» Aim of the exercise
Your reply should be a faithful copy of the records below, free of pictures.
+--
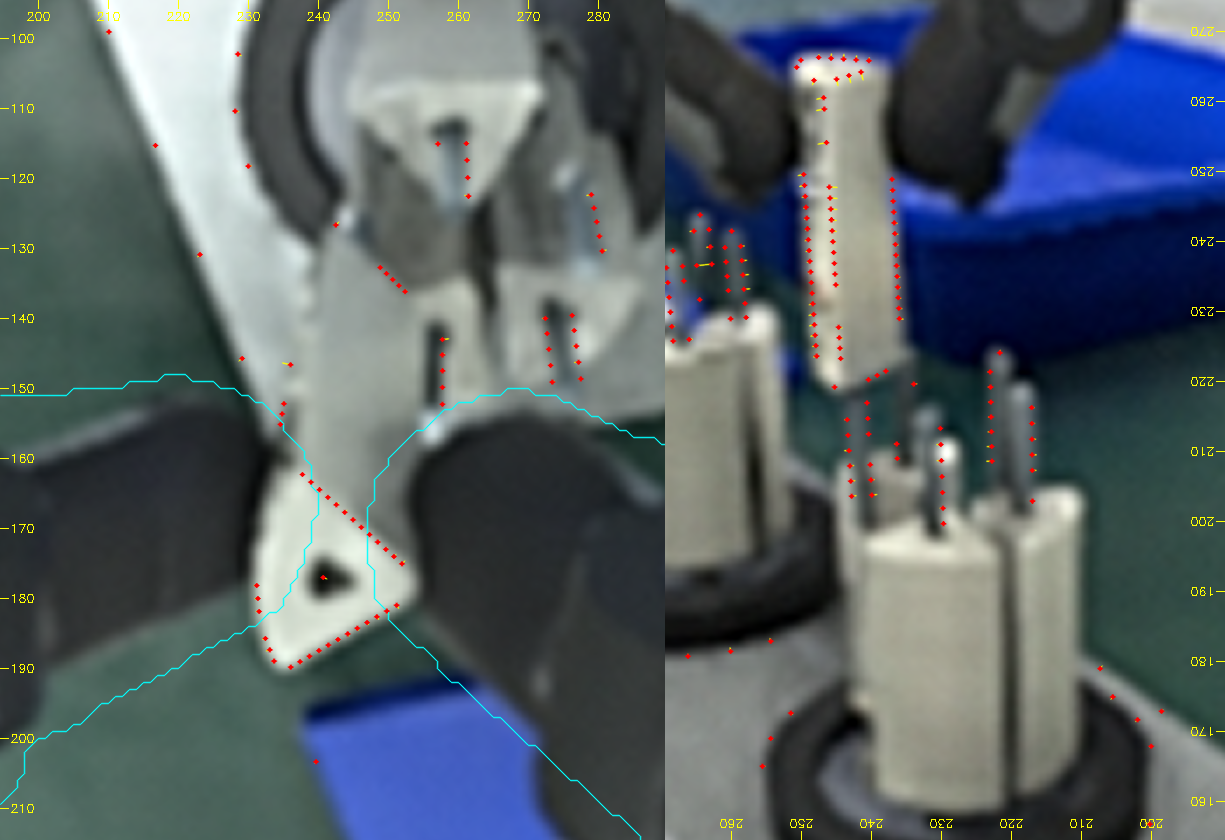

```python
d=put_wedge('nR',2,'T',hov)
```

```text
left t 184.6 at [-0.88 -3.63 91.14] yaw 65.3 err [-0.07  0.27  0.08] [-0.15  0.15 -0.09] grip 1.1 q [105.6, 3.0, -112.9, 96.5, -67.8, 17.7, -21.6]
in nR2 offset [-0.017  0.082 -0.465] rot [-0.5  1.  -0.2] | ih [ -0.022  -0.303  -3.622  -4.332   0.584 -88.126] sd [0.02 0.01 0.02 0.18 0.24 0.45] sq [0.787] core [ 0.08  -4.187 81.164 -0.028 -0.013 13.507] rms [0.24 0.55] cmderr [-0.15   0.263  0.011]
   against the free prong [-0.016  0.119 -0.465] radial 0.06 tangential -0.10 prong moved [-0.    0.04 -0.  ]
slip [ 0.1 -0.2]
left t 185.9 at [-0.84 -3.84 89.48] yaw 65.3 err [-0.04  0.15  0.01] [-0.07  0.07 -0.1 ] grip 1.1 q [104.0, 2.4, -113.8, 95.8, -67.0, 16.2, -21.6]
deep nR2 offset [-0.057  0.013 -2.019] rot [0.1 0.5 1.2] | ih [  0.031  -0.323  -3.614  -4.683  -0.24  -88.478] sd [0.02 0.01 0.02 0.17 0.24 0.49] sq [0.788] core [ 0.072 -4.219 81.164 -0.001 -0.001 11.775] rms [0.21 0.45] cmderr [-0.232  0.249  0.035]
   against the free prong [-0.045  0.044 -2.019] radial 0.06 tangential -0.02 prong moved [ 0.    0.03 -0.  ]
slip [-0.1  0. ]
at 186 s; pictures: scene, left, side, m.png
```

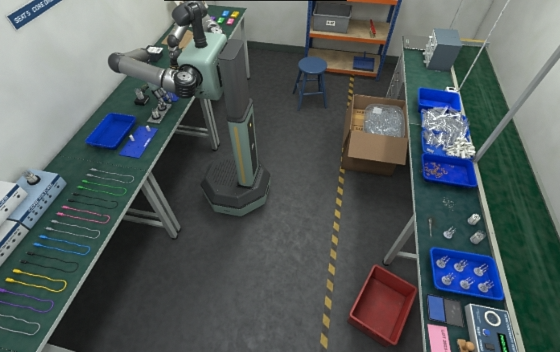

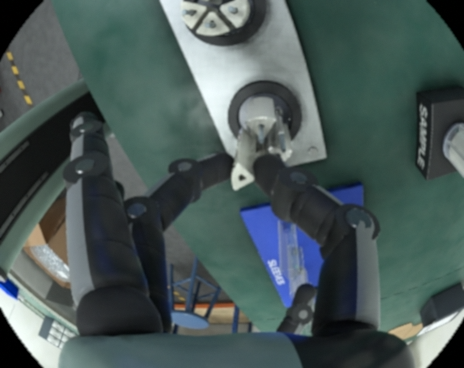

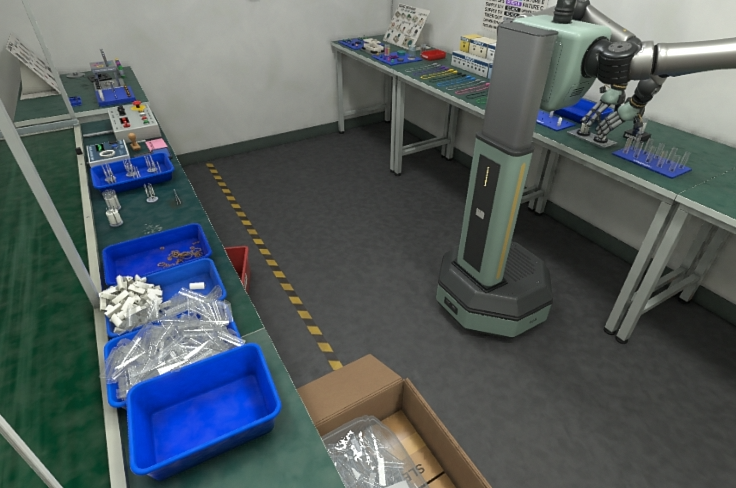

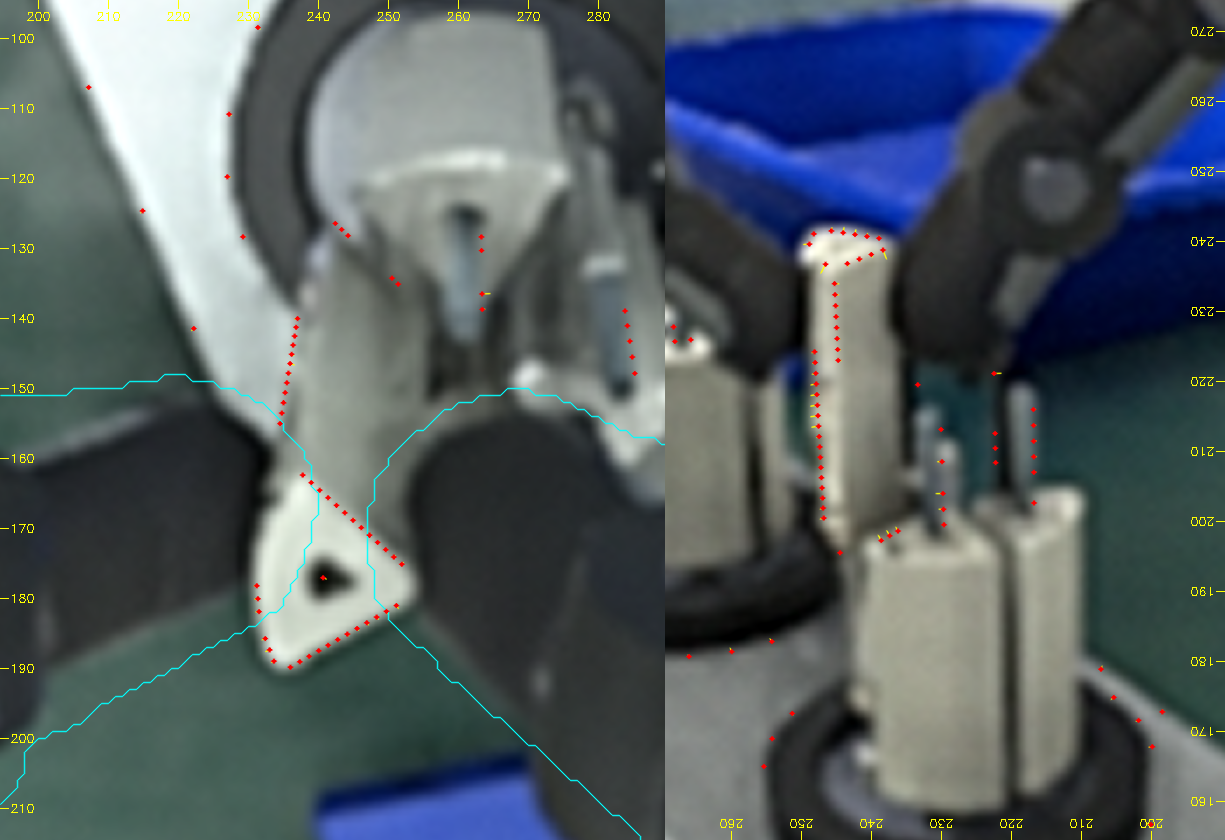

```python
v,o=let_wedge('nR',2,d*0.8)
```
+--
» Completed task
```python
d=put_wedge('nR',2,'T',hov)
```

```text
left t 184.6 at [-0.88 -3.63 91.14] yaw 65.3 err [-0.07  0.27  0.08] [-0.15  0.15 -0.09] grip 1.1 q [105.6, 3.0, -112.9, 96.5, -67.8, 17.7, -21.6]
in nR2 offset [-0.017  0.082 -0.465] rot [-0.5  1.  -0.2] | ih [ -0.022  -0.303  -3.622  -4.332   0.584 -88.126] sd [0.02 0.01 0.02 0.18 0.24 0.45] sq [0.787] core [ 0.08  -4.187 81.164 -0.028 -0.013 13.507] rms [0.24 0.55] cmderr [-0.15   0.263  0.011]
   against the free prong [-0.016  0.119 -0.465] radial 0.06 tangential -0.10 prong moved [-0.    0.04 -0.  ]
slip [ 0.1 -0.2]
left t 185.9 at [-0.84 -3.84 89.48] yaw 65.3 err [-0.04  0.15  0.01] [-0.07  0.07 -0.1 ] grip 1.1 q [104.0, 2.4, -113.8, 95.8, -67.0, 16.2, -21.6]
deep nR2 offset [-0.057  0.013 -2.019] rot [0.1 0.5 1.2] | ih [  0.031  -0.323  -3.614  -4.683  -0.24  -88.478] sd [0.02 0.01 0.02 0.17 0.24 0.49] sq [0.788] core [ 0.072 -4.219 81.164 -0.001 -0.001 11.775] rms [0.21 0.45] cmderr [-0.232  0.249  0.035]
   against the free prong [-0.045  0.044 -2.019] radial 0.06 tangential -0.02 prong moved [ 0.    0.03 -0.  ]
slip [-0.1  0. ]
at 186 s; pictures: scene, left, side, m.png
```





```python
v,o=let_wedge('nR',2,d*0.8)
```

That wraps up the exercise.